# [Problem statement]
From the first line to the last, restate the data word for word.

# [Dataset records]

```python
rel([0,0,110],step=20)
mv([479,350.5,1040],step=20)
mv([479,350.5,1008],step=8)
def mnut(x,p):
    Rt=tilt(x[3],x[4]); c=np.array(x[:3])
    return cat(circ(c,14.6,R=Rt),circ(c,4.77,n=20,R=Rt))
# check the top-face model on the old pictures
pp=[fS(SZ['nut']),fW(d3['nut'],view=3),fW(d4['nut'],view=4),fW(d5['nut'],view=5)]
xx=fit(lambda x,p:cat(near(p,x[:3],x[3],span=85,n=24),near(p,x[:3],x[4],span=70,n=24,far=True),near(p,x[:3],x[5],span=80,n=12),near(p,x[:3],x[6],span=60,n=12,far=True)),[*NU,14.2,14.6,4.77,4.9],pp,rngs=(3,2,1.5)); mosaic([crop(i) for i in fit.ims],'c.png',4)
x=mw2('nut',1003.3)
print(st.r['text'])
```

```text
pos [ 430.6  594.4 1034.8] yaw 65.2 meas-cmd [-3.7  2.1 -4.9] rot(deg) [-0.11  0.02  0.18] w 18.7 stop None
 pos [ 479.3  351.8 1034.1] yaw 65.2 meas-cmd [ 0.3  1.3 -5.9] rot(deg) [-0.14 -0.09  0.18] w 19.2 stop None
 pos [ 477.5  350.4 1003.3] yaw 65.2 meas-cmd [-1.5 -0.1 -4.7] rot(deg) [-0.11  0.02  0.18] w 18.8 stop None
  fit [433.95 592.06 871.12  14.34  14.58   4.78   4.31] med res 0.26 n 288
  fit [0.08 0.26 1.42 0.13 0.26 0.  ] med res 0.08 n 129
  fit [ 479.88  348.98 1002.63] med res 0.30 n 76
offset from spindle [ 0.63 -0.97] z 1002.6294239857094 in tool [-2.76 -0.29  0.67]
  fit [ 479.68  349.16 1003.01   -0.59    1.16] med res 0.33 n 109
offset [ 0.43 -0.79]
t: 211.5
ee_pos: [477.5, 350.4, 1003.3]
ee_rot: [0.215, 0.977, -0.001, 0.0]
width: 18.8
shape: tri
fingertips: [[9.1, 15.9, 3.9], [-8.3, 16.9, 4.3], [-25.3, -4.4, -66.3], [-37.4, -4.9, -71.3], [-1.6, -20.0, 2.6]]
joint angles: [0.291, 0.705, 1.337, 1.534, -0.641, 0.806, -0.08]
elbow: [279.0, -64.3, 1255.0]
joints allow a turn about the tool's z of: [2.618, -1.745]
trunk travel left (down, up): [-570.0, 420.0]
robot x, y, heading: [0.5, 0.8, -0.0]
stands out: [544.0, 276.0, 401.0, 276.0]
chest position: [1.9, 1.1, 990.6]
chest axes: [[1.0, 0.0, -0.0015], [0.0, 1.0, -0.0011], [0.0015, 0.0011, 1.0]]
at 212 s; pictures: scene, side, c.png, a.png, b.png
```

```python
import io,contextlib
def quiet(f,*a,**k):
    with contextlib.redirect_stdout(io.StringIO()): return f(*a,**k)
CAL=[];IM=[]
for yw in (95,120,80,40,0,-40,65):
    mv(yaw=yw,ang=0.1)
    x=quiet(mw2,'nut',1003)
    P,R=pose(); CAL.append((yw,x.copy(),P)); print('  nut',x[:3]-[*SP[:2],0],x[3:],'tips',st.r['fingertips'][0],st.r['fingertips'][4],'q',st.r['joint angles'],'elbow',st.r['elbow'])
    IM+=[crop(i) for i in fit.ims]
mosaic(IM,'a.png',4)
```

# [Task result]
```python
rel([0,0,110],step=20)
mv([479,350.5,1040],step=20)
mv([479,350.5,1008],step=8)
def mnut(x,p):
    Rt=tilt(x[3],x[4]); c=np.array(x[:3])
    return cat(circ(c,14.6,R=Rt),circ(c,4.77,n=20,R=Rt))
# check the top-face model on the old pictures
pp=[fS(SZ['nut']),fW(d3['nut'],view=3),fW(d4['nut'],view=4),fW(d5['nut'],view=5)]
xx=fit(lambda x,p:cat(near(p,x[:3],x[3],span=85,n=24),near(p,x[:3],x[4],span=70,n=24,far=True),near(p,x[:3],x[5],span=80,n=12),near(p,x[:3],x[6],span=60,n=12,far=True)),[*NU,14.2,14.6,4.77,4.9],pp,rngs=(3,2,1.5)); mosaic([crop(i) for i in fit.ims],'c.png',4)
x=mw2('nut',1003.3)
print(st.r['text'])
```

```text
pos [ 430.6  594.4 1034.8] yaw 65.2 meas-cmd [-3.7  2.1 -4.9] rot(deg) [-0.11  0.02  0.18] w 18.7 stop None
 pos [ 479.3  351.8 1034.1] yaw 65.2 meas-cmd [ 0.3  1.3 -5.9] rot(deg) [-0.14 -0.09  0.18] w 19.2 stop None
 pos [ 477.5  350.4 1003.3] yaw 65.2 meas-cmd [-1.5 -0.1 -4.7] rot(deg) [-0.11  0.02  0.18] w 18.8 stop None
  fit [433.95 592.06 871.12  14.34  14.58   4.78   4.31] med res 0.26 n 288
  fit [0.08 0.26 1.42 0.13 0.26 0.  ] med res 0.08 n 129
  fit [ 479.88  348.98 1002.63] med res 0.30 n 76
offset from spindle [ 0.63 -0.97] z 1002.6294239857094 in tool [-2.76 -0.29  0.67]
  fit [ 479.68  349.16 1003.01   -0.59    1.16] med res 0.33 n 109
offset [ 0.43 -0.79]
t: 211.5
ee_pos: [477.5, 350.4, 1003.3]
ee_rot: [0.215, 0.977, -0.001, 0.0]
width: 18.8
shape: tri
fingertips: [[9.1, 15.9, 3.9], [-8.3, 16.9, 4.3], [-25.3, -4.4, -66.3], [-37.4, -4.9, -71.3], [-1.6, -20.0, 2.6]]
joint angles: [0.291, 0.705, 1.337, 1.534, -0.641, 0.806, -0.08]
elbow: [279.0, -64.3, 1255.0]
joints allow a turn about the tool's z of: [2.618, -1.745]
trunk travel left (down, up): [-570.0, 420.0]
robot x, y, heading: [0.5, 0.8, -0.0]
stands out: [544.0, 276.0, 401.0, 276.0]
chest position: [1.9, 1.1, 990.6]
chest axes: [[1.0, 0.0, -0.0015], [0.0, 1.0, -0.0011], [0.0015, 0.0011, 1.0]]
at 212 s; pictures: scene, side, c.png, a.png, b.png
```

```python
import io,contextlib
def quiet(f,*a,**k):
    with contextlib.redirect_stdout(io.StringIO()): return f(*a,**k)
CAL=[];IM=[]
for yw in (95,120,80,40,0,-40,65):
    mv(yaw=yw,ang=0.1)
    x=quiet(mw2,'nut',1003)
    P,R=pose(); CAL.append((yw,x.copy(),P)); print('  nut',x[:3]-[*SP[:2],0],x[3:],'tips',st.r['fingertips'][0],st.r['fingertips'][4],'q',st.r['joint angles'],'elbow',st.r['elbow'])
    IM+=[crop(i) for i in fit.ims]
mosaic(IM,'a.png',4)
```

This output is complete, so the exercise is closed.